Victor Ekpo: Embracing Uncertainty in a Precision World
Victor Ekpo/LinkedIn

Victor Ekpo: Embracing Uncertainty in a Precision World

Victor Ekpo, Secretary General at Nigerian Association of Medical Physicists (NAMP), shared a post on LinkedIn:

“EMBRACING UNCERTAINTY IN A PRECISION WORLD

In the pursuit of precision medicine, the true eye-opener isn’t just the accuracy we achieve, but the uncertainty we learn to embrace. Reflecting on my recent experience at the ICTP Workshop on Advanced Dosimetry in Italy, this article explores the fascinating paradox of Radiation Medicine: how deepening our expertise actually increases our awareness of the ‘known unknowns’.

From the technical rigors of an ‘Uncertainty Budget’ to the ethical necessity of transparent communication, I delve into why understanding the limits of our measurements, as highlighted in standards like IEC 61674:2024, is essential for building trust and advancing 21st-century science.

As we strive to increase precision while reducing uncertainty, we must remember that our ‘measurement chain is only as strong as its weakest link’, and acknowledging that link is the first step toward better Physics and better lives.

One of modern medicine’s great ambitions is precision medicine. As Medical Physicists, we spend our careers on improving accuracy and precision, so that every patient receives the right diagnosis, the right dose, and the right treatment.

That is why one of the most striking lessons from my recent Advanced Dosimetry in Diagnostic and Interventional Radiology workshop at the ICTP in Trieste, Italy was not only about achieving perfect precision – it was about ’embracing’ and communicating uncertainty.

At first, it sounded almost contradictory.

But uncertainty in science is not ignorance, nor a sign of poor quality or lack of knowledge. It is an honest, quantitative expression of how confident we are in a measurement or model.

A concept that particularly resonated with me was the uncertainty budget. Every reported measurement is influenced by many contributors: the measuring equipment, calibration, environmental conditions, procedure, mathematical models, operator technique, and even differences in expert interpretation. Rather than ignoring these factors, an uncertainty budget identifies and quantifies each one.

Thus, the goal is not to eliminate uncertainty – that is near-impossible. Human senses and instruments always have a margin of error. Science is open to being challenged and refined. The goal is to understand it, communicate it, and continually reduce it.

A paper by van der Bles et al. (2019) made an observation that extends well beyond science.

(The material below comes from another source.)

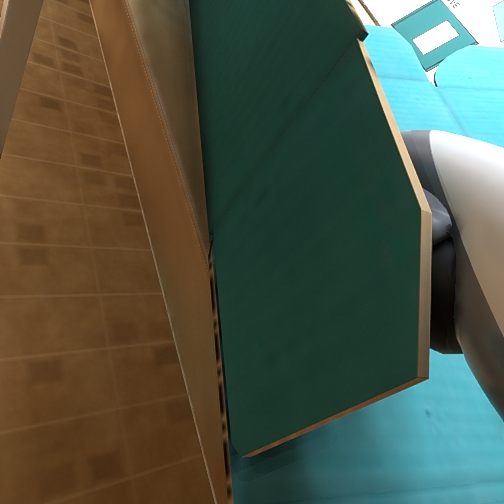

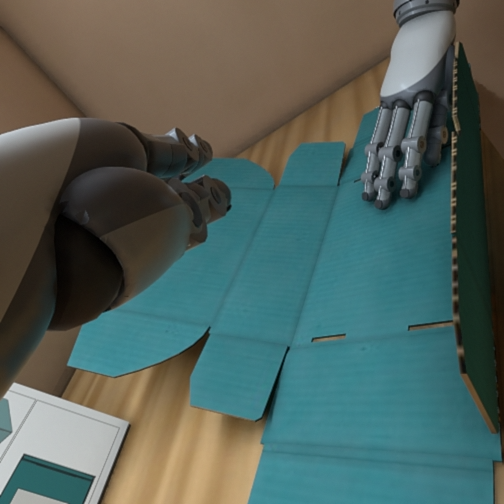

The study argued that communicating uncertainty demonstrates transparency and honesty, even though people naturally prefer precise answers. The challenge for scientists is therefore twofold: produce precise measurements and communicate uncertainty in ways that foster understanding and trust.

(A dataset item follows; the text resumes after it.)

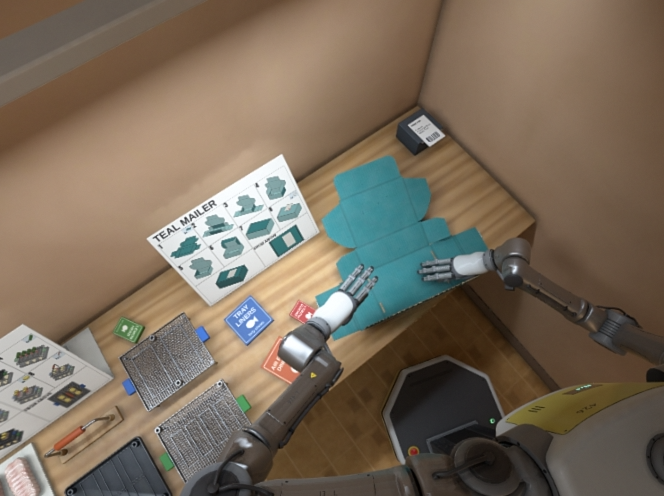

One framework from the paper has stayed with me:

‘Who is communicating what, in what form, to whom, and to what effect?’

That simple question applies just as much to a conversation with a patient or clinician as it does to a scientific publication.

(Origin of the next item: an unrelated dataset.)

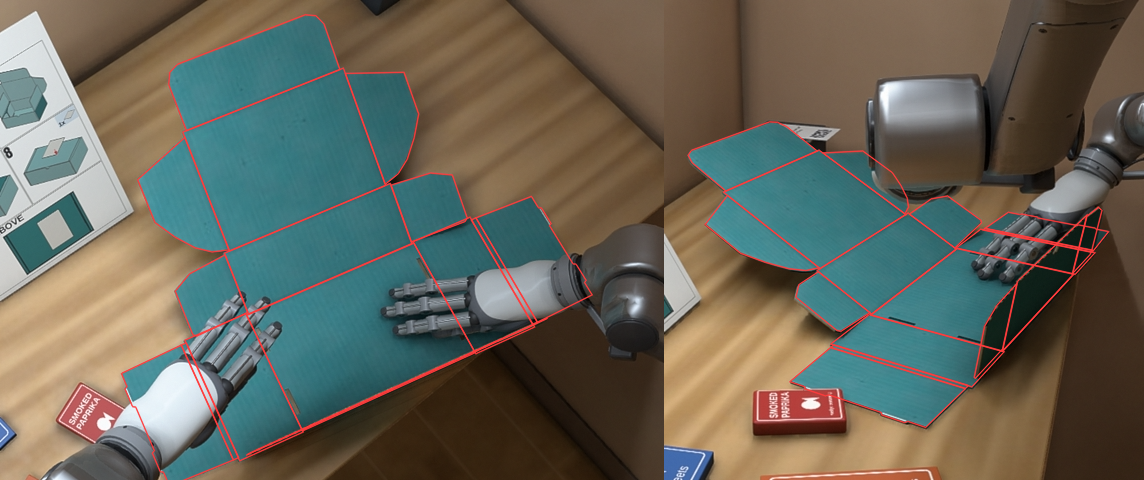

Since returning from the IAEA-ICTP Workshop, I find myself noticing uncertainty everywhere. It appears on ion chamber calibration certificates accompanying the calibration coefficient. It is sometimes reported in journal publications alongside confidence intervals and standard deviations. It is embedded in standards such as IEC 61674:2024 and underpins every meaningful measurement we make in radiation medicine.

Uncertainty has always been there. I am simply seeing it more clearly now.

It reminds me of a quote on the first page of Bushberg’s The Essential Physics of Medical Imaging, where he humorously reflects that ‘there has been an alarming increase in the number of things I know nothing about.’ That captures the scientist’s journey – the more we learn, the more we see the limits of our knowledge. Curiosity is ever-expanding!

As Dr. Paula Toroi oi remarked during the workshop:

‘The measurement chain is only as strong as its weakest link (the highest uncertainty).’

That is one of the most valuable lessons I’ve learned this year.

My sincere thanks to the IAEA for sponsoring my participation, and to the outstanding faculty at the ICTP for delivering such an insightful and thought-provoking Workshop.”